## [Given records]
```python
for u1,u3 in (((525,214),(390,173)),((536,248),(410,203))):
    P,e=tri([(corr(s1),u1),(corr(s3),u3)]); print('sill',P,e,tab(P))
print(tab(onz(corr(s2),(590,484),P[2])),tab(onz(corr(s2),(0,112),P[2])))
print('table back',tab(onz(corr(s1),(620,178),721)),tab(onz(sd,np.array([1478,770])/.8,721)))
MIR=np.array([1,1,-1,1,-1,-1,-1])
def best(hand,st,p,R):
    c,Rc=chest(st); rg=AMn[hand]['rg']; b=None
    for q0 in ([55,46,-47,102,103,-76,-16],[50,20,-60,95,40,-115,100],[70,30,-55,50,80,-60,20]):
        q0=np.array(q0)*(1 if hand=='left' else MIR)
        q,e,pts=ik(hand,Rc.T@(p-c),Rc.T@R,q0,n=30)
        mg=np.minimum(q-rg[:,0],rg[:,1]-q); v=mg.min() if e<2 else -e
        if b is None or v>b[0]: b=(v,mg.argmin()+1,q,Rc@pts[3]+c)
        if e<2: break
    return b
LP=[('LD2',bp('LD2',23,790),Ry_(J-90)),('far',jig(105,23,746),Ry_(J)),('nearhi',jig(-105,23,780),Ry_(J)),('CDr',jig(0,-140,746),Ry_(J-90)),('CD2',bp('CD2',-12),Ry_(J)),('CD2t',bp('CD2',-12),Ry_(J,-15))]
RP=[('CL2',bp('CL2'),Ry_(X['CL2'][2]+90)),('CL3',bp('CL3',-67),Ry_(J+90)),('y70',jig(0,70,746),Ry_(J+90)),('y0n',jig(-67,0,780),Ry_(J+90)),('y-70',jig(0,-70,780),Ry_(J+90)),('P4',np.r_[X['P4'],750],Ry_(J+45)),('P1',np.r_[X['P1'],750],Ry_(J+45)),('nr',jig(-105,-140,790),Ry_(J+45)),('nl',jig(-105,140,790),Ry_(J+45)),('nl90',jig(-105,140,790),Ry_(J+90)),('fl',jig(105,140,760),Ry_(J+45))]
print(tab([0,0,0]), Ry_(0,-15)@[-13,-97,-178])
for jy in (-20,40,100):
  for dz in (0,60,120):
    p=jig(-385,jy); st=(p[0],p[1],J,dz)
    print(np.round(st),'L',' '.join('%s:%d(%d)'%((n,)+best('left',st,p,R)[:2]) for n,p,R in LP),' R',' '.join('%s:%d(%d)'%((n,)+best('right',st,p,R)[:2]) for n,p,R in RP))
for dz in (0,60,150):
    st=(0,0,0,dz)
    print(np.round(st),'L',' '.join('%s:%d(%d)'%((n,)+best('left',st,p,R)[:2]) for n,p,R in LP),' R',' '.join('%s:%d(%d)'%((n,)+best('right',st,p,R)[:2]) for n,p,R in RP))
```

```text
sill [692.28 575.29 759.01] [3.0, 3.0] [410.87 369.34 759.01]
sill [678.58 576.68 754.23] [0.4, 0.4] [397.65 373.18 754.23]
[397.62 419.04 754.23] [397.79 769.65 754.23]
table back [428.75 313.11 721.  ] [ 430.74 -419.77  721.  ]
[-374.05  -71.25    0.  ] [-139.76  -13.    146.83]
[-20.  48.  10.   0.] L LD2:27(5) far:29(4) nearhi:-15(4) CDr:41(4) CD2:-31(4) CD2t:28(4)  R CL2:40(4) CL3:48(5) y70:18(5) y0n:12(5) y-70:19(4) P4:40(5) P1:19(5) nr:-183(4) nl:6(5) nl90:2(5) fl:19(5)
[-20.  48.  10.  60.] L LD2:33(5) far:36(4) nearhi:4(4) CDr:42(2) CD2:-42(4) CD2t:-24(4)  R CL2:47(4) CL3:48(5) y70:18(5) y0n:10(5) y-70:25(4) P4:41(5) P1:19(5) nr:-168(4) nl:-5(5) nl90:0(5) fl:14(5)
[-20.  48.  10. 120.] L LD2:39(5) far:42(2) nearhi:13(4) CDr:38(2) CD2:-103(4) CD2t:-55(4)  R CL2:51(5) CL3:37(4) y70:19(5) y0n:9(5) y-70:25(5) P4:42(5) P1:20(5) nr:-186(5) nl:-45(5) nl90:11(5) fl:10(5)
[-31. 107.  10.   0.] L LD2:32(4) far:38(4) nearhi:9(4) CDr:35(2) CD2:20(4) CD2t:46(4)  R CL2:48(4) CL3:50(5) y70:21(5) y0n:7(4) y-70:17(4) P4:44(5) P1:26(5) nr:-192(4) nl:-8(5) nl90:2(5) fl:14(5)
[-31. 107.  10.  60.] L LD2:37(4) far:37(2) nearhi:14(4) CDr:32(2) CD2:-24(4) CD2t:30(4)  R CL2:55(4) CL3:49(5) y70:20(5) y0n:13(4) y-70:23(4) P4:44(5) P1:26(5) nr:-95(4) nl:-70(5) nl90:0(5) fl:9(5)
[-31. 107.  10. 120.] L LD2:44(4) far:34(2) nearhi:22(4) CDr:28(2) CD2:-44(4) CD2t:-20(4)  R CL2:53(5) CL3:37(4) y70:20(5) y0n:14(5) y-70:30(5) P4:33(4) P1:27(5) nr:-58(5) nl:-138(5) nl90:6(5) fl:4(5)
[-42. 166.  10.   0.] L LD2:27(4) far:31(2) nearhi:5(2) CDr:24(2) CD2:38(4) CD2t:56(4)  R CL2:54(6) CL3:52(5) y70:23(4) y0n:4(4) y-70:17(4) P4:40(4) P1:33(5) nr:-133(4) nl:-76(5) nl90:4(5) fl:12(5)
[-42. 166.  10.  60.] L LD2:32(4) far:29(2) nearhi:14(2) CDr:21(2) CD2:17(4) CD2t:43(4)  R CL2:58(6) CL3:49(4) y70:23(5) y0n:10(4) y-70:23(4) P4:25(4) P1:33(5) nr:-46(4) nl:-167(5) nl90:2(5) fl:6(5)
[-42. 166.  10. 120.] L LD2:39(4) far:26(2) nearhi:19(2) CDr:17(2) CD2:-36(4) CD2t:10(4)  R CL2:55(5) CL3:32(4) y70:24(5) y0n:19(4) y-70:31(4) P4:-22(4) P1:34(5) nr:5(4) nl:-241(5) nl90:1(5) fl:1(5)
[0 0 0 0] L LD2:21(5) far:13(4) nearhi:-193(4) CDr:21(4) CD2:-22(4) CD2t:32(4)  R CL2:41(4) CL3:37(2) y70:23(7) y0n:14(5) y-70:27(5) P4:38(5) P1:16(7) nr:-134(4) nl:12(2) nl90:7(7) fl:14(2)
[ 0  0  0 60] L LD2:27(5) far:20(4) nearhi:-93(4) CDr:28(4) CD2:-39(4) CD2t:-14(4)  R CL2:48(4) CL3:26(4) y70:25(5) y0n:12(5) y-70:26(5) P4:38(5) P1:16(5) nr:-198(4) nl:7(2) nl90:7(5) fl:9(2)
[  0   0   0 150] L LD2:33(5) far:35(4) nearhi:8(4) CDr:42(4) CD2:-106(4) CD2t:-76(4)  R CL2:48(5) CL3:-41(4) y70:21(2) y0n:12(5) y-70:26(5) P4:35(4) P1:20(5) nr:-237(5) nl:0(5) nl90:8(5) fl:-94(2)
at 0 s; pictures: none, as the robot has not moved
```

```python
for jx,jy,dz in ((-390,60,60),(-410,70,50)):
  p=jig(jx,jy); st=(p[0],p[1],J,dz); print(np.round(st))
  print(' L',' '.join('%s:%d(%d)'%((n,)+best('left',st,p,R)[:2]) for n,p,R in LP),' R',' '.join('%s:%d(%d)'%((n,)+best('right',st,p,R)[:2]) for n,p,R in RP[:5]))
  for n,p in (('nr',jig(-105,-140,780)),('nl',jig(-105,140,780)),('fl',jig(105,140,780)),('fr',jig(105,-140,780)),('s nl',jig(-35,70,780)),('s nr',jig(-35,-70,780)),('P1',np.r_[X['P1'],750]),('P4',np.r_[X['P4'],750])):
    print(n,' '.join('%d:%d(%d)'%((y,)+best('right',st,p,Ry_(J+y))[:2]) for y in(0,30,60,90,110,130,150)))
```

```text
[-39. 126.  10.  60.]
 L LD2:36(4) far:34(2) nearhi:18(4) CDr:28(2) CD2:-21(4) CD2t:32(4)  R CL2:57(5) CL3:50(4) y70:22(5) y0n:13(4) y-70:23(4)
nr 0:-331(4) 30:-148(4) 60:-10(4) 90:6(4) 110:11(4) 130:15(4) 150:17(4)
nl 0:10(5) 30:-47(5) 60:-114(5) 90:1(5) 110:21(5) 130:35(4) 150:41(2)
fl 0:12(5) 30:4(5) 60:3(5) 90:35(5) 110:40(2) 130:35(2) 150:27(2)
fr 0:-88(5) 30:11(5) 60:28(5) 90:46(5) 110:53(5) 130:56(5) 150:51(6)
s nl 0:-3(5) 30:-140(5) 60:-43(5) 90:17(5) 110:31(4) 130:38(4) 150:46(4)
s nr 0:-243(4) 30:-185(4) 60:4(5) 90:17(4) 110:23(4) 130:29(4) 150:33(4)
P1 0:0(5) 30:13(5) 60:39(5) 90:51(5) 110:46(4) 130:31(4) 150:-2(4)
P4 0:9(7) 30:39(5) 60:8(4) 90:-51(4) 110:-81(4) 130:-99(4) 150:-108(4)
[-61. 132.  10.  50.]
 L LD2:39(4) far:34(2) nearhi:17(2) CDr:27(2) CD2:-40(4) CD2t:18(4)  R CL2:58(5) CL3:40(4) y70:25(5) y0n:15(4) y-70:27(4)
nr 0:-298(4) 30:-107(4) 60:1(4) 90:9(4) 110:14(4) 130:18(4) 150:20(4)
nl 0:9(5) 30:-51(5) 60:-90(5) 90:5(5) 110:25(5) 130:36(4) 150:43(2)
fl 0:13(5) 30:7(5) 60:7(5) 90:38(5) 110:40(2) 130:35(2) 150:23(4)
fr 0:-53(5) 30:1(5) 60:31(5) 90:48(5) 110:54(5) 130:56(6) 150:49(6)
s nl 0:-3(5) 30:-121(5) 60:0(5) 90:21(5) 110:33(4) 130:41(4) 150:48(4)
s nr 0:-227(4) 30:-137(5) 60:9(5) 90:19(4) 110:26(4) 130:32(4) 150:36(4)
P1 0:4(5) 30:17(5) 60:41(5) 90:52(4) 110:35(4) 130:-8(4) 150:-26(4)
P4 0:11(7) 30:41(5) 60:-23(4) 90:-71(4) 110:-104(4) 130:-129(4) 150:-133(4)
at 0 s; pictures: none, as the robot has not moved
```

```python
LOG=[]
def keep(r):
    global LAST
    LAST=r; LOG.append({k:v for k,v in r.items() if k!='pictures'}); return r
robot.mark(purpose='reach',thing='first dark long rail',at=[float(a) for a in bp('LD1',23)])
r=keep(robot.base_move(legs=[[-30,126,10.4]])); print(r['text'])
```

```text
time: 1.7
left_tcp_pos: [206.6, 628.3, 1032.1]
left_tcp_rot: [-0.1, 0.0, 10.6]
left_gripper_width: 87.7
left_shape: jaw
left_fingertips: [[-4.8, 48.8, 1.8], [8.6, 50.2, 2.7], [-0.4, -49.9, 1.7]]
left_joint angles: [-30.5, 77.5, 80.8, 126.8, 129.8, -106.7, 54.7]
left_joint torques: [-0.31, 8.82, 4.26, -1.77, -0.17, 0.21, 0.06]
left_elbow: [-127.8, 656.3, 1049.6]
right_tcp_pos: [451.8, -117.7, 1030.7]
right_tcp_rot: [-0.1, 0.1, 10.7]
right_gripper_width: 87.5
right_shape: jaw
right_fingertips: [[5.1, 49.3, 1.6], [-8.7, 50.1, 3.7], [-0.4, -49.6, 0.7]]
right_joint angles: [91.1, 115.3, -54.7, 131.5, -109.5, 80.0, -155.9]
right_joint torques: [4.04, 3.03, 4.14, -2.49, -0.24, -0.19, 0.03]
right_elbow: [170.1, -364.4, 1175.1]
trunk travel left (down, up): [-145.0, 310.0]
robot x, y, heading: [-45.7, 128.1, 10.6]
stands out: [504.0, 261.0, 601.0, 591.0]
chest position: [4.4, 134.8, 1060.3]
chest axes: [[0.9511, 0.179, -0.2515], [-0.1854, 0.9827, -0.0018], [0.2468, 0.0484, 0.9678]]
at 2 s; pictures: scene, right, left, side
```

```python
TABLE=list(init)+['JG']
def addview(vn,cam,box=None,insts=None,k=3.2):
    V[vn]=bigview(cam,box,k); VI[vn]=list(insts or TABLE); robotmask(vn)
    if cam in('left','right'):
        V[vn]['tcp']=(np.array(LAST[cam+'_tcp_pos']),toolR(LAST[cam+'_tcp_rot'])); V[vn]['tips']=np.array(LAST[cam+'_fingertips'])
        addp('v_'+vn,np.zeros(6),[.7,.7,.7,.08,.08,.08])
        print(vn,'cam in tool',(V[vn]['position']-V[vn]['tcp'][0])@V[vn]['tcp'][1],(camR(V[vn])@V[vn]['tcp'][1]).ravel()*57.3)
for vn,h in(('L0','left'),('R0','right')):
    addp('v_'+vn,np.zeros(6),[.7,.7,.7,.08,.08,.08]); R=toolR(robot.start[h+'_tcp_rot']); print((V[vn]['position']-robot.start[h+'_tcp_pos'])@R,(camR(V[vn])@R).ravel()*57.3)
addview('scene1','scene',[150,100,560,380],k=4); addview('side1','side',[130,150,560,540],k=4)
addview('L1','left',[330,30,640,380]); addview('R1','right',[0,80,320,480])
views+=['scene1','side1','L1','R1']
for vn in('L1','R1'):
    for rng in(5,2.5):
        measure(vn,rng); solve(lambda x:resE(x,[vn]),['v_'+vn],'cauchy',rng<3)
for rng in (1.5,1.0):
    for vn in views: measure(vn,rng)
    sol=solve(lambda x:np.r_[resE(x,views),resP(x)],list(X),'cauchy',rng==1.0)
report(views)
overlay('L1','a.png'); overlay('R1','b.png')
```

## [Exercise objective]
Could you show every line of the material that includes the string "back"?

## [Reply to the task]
print('table back',tab(onz(corr(s1),(620,178),721)),tab(onz(sd,np.array([1478,770])/.8,721)))
table back [428.75 313.11 721.  ] [ 430.74 -419.77  721.  ]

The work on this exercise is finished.